Overview: The threat of new tariffs on Mexico and tame inflation data were positive for mortgage rates this week, and rates ended at the lowest levels in over a year.


Unsurprisingly, there were few signs of progress in the trade negotiations with China over the past week. Investors were caught completely off-guard Friday, however, when the Trump administration expanded its focus and threatened to place a 5% tariff on all imports from Mexico beginning June 10. Barriers to trade slow global economic activity, so these events were favorable for mortgage rates but bad for the stock market.

The latest data on inflation revealed that it continues to remain in check. Since inflation reduces the value of future cash flows, this was good news for bonds. In April, the core Personal Consumption Expenditures (PCE) Price Index, the inflation indicator favored by the Federal Reserve, was just 1.6% higher than a year ago, down from an annual rate of increase of 2.0% at the end of 2018. The recent tame inflation readings and the uncertainty around trade issues have had a significant effect on the outlook for Fed policy. Most investors now expect that a rate cut will take place later this year.

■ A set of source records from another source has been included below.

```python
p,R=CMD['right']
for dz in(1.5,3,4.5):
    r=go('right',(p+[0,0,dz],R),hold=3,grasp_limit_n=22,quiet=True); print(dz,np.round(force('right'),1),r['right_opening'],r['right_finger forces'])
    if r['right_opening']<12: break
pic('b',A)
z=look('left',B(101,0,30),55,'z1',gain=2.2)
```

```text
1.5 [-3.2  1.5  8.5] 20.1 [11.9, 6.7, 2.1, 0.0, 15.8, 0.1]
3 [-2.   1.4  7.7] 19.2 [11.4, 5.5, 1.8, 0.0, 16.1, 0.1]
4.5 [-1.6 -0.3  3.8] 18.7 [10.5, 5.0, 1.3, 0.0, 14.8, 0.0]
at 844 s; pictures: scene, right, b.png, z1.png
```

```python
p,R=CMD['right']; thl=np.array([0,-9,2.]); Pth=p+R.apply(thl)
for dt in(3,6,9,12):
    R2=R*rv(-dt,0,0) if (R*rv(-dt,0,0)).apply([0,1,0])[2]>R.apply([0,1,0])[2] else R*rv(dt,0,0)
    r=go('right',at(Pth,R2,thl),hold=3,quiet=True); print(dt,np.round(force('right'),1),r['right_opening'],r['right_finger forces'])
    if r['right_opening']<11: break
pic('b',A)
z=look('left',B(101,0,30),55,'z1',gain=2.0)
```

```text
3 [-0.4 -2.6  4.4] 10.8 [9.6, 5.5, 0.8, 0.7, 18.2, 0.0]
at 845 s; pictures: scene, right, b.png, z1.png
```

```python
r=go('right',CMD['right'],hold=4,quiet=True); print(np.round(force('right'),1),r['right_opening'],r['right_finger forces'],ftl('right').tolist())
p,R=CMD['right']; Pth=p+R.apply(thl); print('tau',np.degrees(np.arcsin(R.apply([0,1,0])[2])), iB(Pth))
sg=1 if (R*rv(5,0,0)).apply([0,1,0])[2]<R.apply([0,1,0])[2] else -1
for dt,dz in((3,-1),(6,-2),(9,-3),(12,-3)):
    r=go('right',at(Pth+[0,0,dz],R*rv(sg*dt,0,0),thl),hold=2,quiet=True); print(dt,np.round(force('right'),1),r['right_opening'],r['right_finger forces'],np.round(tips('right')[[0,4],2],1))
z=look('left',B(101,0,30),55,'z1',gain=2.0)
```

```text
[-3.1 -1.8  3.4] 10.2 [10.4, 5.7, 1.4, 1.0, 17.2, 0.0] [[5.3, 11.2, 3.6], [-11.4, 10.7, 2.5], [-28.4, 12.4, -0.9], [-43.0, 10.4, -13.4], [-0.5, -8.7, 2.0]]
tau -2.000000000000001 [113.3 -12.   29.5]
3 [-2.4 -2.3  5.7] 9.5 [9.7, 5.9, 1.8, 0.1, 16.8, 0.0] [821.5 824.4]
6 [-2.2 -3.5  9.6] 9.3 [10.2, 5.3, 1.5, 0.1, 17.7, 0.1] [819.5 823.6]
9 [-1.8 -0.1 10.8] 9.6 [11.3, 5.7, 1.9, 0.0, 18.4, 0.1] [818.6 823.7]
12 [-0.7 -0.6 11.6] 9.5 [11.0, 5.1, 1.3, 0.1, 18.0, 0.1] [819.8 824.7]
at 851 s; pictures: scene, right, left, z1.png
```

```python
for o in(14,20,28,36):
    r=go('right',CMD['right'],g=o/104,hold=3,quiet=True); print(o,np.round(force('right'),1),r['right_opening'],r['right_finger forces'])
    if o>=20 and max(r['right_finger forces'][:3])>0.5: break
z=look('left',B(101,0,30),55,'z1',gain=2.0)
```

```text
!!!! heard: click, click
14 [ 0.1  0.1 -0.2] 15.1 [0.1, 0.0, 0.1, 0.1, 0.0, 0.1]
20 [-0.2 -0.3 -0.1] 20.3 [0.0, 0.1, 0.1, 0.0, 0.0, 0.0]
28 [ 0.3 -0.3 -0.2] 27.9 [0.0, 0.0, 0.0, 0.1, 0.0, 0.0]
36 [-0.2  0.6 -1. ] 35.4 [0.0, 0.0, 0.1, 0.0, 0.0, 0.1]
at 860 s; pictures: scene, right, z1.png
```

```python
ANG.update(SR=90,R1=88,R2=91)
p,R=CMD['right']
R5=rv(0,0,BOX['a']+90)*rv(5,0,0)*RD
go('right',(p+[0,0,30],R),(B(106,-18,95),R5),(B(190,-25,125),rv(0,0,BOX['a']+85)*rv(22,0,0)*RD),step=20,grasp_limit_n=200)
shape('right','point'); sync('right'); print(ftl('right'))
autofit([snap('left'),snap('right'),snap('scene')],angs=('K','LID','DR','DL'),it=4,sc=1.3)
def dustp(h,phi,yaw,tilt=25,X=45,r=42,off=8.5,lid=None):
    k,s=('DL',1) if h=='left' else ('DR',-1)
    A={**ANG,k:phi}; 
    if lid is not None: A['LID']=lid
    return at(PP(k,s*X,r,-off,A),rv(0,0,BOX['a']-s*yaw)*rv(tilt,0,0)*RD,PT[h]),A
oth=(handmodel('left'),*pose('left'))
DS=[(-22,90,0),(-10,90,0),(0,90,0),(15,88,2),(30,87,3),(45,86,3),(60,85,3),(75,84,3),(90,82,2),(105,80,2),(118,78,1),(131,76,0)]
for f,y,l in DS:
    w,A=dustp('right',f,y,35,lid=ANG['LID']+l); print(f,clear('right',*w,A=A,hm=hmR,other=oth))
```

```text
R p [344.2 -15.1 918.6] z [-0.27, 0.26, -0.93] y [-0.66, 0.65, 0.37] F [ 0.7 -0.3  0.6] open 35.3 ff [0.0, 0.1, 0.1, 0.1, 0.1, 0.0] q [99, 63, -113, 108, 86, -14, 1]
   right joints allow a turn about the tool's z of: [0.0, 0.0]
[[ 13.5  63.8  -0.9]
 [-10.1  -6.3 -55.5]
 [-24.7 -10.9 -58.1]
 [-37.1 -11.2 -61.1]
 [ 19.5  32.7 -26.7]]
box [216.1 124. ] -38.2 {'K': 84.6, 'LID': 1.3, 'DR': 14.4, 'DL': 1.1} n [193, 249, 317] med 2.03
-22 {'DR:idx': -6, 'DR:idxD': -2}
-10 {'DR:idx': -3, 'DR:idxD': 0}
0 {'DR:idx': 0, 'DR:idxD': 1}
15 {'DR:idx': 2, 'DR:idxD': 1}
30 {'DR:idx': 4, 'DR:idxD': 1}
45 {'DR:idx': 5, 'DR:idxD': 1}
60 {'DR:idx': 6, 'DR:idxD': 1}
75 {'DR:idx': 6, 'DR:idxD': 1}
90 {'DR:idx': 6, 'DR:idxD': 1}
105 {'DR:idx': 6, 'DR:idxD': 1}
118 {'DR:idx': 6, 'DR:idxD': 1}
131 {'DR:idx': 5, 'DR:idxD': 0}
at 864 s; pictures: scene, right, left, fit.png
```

The other major economic data released this week painted a mixed picture. The Institute for Supply Management (ISM) Manufacturing Index unexpectedly dropped to the lowest level since October 2016, while the ISM Services Index exceeded the consensus forecast. The manufacturing sector accounts for just a small portion of U.S. economic activity, but it responds much more quickly to changing conditions than the services sector. As a result, the two reports are given similar weight by investors, and their contrasting results were roughly offsetting.

Week Ahead

Looking ahead, the next European Central Bank (ECB) meeting will take place on Thursday and could influence U.S. mortgage rates. The monthly U.S. Employment Report will be released on Friday, and these figures on the number of jobs, the unemployment rate, and wage inflation will be the most highly anticipated economic data of the month. The Consumer Price Index (CPI) will come out on June 12. CPI is a widely followed monthly inflation report that looks at the price change for goods and services. In addition, news about the ongoing trade negotiations could influence mortgage rates.